Né dans une famille dont tous les membres adhéraient au Parti communiste français, André Roch militait contre la guerre de l'armée française au Vietnam. Ses devoirs d'un militaire mobilisé l'avaient cependant obligé à venir au Vietnam en 1952 où il restait environ 27 mois. "Pour moi ainsi que d'autres officiers français au Vietnam à l'époque, nous avions l'impression que Diên Biên Phu marquerait la fin de la guerre", a rappelé d'une voix émue l'ancien vétéran de guerre âgé de 82 ans.

Et ils avaient raison. Durant 55 jours et nuits de lutte acharnée, du 13 mars 1954 au 7 mai 1954, les Vietnamiens anéantirent et capturèrent plus de 16.000 Français, dont un général et 1.749 officiers. Environ 62 avions furent détruits, une trentaine de canons et 6 tanks.

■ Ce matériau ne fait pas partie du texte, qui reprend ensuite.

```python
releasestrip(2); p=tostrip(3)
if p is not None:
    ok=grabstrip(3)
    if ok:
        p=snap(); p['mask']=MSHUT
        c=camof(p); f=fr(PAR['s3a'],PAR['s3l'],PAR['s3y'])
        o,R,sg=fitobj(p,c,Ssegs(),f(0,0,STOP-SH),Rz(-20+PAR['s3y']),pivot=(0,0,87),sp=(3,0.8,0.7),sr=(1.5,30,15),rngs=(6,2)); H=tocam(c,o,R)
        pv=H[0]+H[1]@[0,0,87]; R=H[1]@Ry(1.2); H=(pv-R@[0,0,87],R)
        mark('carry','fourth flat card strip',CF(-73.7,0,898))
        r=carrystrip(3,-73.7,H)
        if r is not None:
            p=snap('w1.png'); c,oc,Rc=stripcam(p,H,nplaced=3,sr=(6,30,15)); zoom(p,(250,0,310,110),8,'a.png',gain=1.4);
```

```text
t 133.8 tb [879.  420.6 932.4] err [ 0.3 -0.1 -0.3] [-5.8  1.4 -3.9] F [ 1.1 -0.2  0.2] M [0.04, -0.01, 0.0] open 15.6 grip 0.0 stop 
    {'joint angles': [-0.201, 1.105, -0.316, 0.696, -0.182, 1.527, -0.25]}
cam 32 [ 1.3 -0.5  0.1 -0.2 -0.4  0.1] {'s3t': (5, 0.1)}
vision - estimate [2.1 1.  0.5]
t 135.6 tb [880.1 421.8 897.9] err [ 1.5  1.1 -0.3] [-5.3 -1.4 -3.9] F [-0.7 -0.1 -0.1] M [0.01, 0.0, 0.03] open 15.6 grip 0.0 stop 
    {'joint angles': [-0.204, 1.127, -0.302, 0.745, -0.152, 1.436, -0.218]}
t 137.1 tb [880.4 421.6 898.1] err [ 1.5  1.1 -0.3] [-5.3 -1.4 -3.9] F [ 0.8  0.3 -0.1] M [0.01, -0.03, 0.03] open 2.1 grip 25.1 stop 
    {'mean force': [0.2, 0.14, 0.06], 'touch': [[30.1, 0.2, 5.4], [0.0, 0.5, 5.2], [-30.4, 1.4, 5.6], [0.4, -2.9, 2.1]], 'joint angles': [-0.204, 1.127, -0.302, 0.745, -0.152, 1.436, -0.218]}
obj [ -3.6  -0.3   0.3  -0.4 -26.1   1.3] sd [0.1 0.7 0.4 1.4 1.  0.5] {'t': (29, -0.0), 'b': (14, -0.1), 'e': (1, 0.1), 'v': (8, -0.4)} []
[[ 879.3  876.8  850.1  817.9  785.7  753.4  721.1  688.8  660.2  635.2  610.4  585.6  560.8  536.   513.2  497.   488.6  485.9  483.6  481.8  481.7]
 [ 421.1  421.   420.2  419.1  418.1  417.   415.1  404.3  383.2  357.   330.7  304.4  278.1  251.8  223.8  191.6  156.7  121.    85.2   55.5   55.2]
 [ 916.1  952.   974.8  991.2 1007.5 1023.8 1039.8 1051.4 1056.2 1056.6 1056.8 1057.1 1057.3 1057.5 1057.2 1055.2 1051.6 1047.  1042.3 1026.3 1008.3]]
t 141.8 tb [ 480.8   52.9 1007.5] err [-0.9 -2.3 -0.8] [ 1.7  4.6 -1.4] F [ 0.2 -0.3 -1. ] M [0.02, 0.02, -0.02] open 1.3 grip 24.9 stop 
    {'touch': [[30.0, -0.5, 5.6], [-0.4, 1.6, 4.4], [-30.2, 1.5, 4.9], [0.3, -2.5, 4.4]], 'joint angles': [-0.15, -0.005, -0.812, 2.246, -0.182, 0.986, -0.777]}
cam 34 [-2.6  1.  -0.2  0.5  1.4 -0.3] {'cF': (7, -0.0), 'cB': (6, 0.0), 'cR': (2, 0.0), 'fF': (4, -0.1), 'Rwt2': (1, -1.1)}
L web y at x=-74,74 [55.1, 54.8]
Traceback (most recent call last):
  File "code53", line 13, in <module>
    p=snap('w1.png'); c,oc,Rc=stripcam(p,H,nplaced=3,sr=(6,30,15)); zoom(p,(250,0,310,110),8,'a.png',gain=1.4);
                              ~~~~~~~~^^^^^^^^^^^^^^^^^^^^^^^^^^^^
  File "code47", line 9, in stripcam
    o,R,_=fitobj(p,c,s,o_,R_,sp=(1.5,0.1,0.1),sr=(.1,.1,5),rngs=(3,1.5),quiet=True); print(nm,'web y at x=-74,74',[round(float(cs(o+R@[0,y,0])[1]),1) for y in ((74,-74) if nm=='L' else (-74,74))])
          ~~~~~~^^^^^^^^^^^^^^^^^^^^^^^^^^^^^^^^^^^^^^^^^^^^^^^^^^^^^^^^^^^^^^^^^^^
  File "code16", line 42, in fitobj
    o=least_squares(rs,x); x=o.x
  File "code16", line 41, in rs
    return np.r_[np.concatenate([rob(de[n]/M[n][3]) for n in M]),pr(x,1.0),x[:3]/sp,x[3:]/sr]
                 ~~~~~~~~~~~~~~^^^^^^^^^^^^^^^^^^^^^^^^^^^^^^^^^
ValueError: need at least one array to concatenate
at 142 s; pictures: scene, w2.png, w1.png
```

André Roch n'a pas caché son admiration à l'égard de l'hardiesse et de la tenacité de l'armée et du peuple vietnamiens lors de la campagne de Diên Biên Phu. "Leur courage de combattre et leur rage de vaincre ont rogné la détermination des soldats français".

Il a aussi tiré son chapeau à l'offensive téméraire et par surprise des Viêt minh qui avaient installé des pièces d'artillerie lourde dans les montagnes et mobilisé la population afin de ravitailler le front en vivres et munitions. "Les combattants vietnamiens se sont distingués par le courage et l'effet de surprise, de telle façon que les soldats français ne pouvaient pas ou aient du mal à savoir d'où venait l'attaque", a-t-il fait remarquer.

Revenu au Vietnam en 1998 avec ses amis, André Roch a revisité Hoa Binh et des provinces du delta du Fleuve Rouge où il avait mis le pied. "Votre pays aujourd'hui a changé rapidement. La vie de ses habitants s'améliore de jour en jour. De nouvelles routes sont construites partout, d'autres réparées." "Par le canal des mass-médias, je sais que le Vietnam a obtenu et obtient de nombreuses grandes réalisations, surtout dans le domaine de l'élimination de la faim et de la réduction de la pauvreté. Et ces réalisations sont reconnues par la communauté internationale", a affirmé André Roch. "Les générations de Vietnamiens d'aujourd'hui savent mettre en valeur les traditions du pays, ce que nous ne pouvons pas nier, afin de s'engager dans un avenir plus radieux", a-t-il constaté.

Pendant plusieurs années après sa démobilisation en 1962, André Roch travaillait dans le bâtiment et l'urbanisme pour la ville de Montreuil, en banlieue de Paris. Quoi qu'en retraite, il se porte volontaire pour apprendre des écoliers de sa ville à jouer du golf. "Pour commémorer le cinquantenaire de la bataille de Diên Biên Phu et de la signature des Accords de Genève, la ville de Montreuil a choisi l'année 2004 comme Année du Vietnam", a fait savoir l'ancien vétéran de guerre.

"Nous, les habitants de Montreuil, nous efforçons d'organiser plusieurs activités comme colloques, expositions de livres, festivals des films. Une façon de notre part pour commémorer cet événement important et pour resserrer les relations d'amitié franco-vietnamienne", a-t-il conclu.

Agence Vietnamienne d'information - 13 Mars 2004.